I had moved to a small, filthy two-room apartment on the old main drag of the North Side, in a rapidly-gentrifying area which seemed to be split evenly between insufferable yuppies delighted to spend $250,000 on a 1000-square-foot row house (and another $250,000 restoring the plank floors and installing climate-controlled wine cellars and state-of-the-art alarm systems) and struggling families, mostly black, who'd lived through the neighborhood's toughest days only to find themselves being slowly, inexorably squeezed out of their homes by ballooning property taxes and onerous new appearance "standards" that dictated everything from repair and building materials to acceptable paint colors, and by the creeping tendrils of prejudice that laced themselves through the neighborhood as surely and calamitously as green ivy through the classy European brick and stone facades. Across the street was a park, once and still largely known for its copious drug deals. A few blocks east, the Light of Life Mission sat among shuttered and burned-out buildings that once housed bars and newstands and the city's last big-screen "adult" theater, the not-quite-pastoral Garden, flashing its perpetually wonky neon welcome (sometimes it was the "Gard," sometimes just a "den") to its flock of twitchy pensioners and furtive husbands.

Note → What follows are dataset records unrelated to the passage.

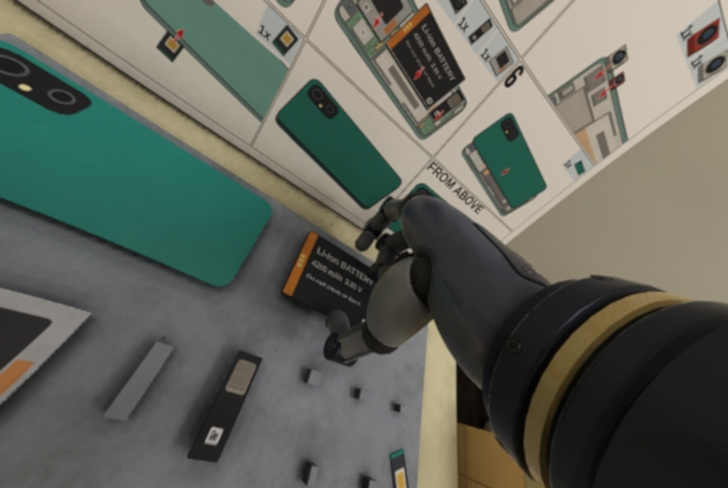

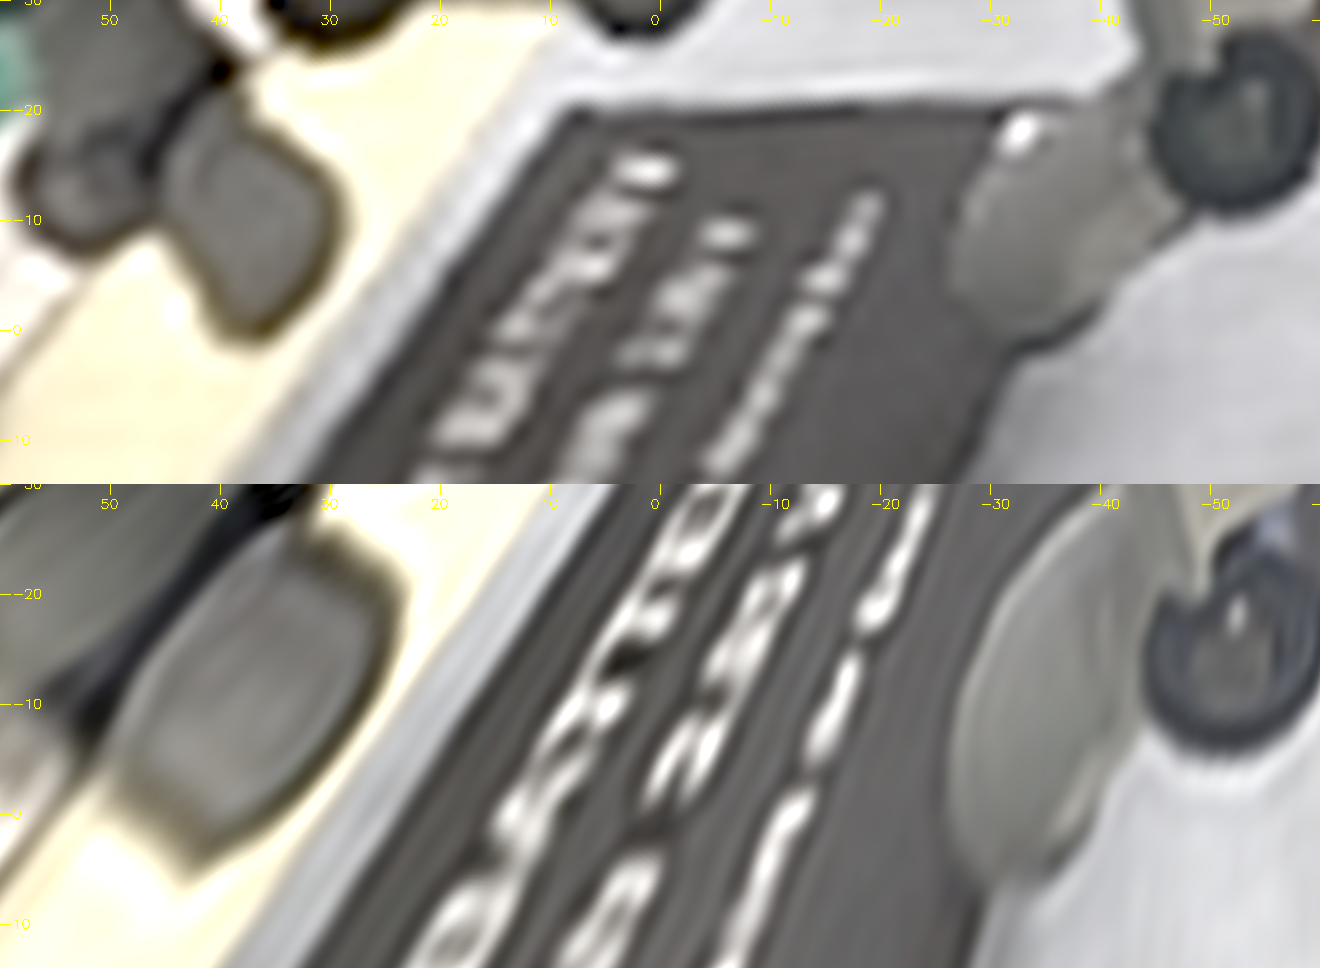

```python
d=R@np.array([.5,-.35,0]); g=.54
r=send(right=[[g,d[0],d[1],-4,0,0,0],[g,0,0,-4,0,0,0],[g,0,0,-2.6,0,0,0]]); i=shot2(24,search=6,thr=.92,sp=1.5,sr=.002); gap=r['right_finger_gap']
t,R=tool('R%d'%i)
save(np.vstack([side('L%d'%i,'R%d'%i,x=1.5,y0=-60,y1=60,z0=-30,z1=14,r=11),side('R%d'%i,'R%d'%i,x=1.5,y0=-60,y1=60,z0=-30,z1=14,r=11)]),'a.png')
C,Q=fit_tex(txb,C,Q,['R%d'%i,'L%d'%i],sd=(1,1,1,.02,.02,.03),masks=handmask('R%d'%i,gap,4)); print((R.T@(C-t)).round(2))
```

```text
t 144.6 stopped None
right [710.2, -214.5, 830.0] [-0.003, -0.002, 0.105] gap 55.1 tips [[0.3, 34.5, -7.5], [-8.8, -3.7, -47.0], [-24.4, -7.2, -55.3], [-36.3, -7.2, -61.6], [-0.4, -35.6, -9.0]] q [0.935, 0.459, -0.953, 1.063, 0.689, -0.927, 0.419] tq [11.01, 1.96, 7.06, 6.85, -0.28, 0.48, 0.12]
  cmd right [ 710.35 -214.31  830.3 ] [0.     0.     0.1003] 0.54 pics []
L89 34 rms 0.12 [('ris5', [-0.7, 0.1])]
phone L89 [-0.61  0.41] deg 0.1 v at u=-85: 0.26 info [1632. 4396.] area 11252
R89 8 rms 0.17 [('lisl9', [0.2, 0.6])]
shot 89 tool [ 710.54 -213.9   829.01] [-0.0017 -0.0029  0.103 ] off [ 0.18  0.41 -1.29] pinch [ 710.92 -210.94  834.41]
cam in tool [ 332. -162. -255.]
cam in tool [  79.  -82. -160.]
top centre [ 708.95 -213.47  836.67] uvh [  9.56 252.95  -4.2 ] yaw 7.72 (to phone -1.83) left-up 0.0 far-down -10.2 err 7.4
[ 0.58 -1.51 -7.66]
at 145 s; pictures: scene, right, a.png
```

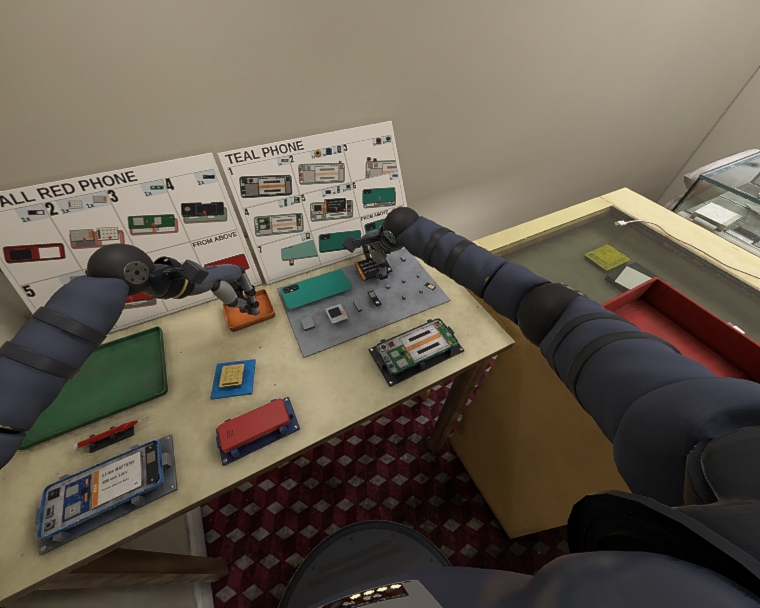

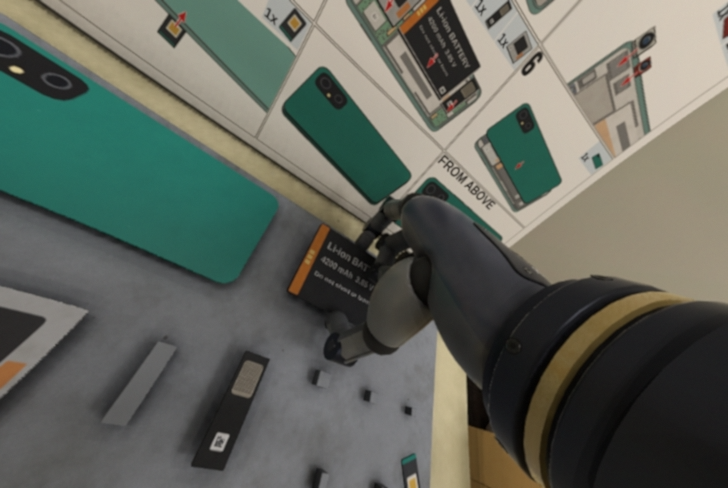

There was something comfortingly apocalyptic about the collision, or collusion, of money and flesh, poverty and Williams-Sonoma cookware.
Each day that autumn felt like a clammy, empty dayroom in an abandoned hospital. I rattled through them numbly, drinking, smoking, scratching the peeling paint from the walls and waiting for an emergency. And at Halloween, at last, one arrived.
His name was Ray, and he was something of a legend among the crowd I'd fallen in with. In his slightly-younger days (he was not yet thirty when we met), he'd been known as an unpredictable party boy, never far from a club (and a drink, and some unsuspecting, infatuated twink). Every city, even Pittsburgh, has its stars and its starfuckers, and Ray had started young, charting a sort of Showgirls-cum-All About Eve course to secure his place on the scene. After an altercation at the most popular local club involving Ray, a notoriously venomous drag queen with a bad synthetic wig and a cigarette lighter, he'd decided that Pittsburgh was too small to hold him, and so, emboldened by an inheritance from a recently-departed grandmother, he'd lit out for South Beach, where he'd remained more or less without incident (at least, any incident which might have involved the police or plastic surgeons) for several years.
Earlier in 1997, Ray had returned to Pittsburgh, with a blond boyfriend named Henry in tow. Henry was a curly-haired Southerner, from a Carolina, or possibly Georgia, and spoke with a Scarlett O'Hara accent that added at least two extra syllables to the word "fierce," which was, unfortunately, Henry's favorite word. He worked, variously and sometimes simultaneously, as a hairdresser, a waiter and a florist. Even by South Beach standards, Henry was outstandingly gay.
Ray and Henry moved into an apartment on the North Side, just a few blocks from where I lived and right around the corner from a mutual friend, who was famous among our Siouxsie and the Banshees/Joy Division diehard set for his Halloween parties. And appropriately, it was at TJ's Halloween party that year that Ray and I finally met.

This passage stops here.